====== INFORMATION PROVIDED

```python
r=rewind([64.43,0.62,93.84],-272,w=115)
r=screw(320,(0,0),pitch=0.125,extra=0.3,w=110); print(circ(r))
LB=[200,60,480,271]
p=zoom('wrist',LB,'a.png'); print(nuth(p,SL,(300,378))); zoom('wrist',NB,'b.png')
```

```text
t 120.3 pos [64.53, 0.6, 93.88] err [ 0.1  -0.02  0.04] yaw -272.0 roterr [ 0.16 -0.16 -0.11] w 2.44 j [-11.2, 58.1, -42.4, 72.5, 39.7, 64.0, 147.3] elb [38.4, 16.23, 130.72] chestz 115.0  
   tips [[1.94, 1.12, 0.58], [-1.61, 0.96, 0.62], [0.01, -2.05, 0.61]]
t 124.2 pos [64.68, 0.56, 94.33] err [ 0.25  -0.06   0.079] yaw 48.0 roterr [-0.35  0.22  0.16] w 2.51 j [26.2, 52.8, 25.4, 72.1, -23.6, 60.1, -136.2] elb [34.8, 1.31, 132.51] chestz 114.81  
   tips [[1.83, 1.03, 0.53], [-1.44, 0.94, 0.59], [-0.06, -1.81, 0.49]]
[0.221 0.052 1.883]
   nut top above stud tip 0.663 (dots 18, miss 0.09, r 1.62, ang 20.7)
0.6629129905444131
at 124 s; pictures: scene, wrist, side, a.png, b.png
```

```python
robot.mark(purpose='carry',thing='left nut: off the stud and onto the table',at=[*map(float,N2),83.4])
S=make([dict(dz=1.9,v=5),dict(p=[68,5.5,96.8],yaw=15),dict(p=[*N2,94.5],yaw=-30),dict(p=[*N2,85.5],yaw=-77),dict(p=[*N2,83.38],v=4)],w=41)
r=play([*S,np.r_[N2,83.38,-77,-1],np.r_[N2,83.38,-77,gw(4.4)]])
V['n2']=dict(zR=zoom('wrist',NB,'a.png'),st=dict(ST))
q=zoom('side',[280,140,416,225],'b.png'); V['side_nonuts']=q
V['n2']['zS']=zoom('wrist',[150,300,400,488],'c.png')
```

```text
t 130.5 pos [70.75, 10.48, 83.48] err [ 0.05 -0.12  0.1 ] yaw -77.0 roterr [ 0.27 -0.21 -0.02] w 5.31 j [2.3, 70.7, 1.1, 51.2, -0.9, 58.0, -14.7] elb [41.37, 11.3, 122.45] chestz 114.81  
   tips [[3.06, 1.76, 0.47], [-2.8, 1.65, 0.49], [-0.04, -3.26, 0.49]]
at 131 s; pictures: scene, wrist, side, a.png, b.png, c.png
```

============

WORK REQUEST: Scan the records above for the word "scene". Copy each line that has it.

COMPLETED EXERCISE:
at 124 s; pictures: scene, wrist, side, a.png, b.png
at 131 s; pictures: scene, wrist, side, a.png, b.png, c.png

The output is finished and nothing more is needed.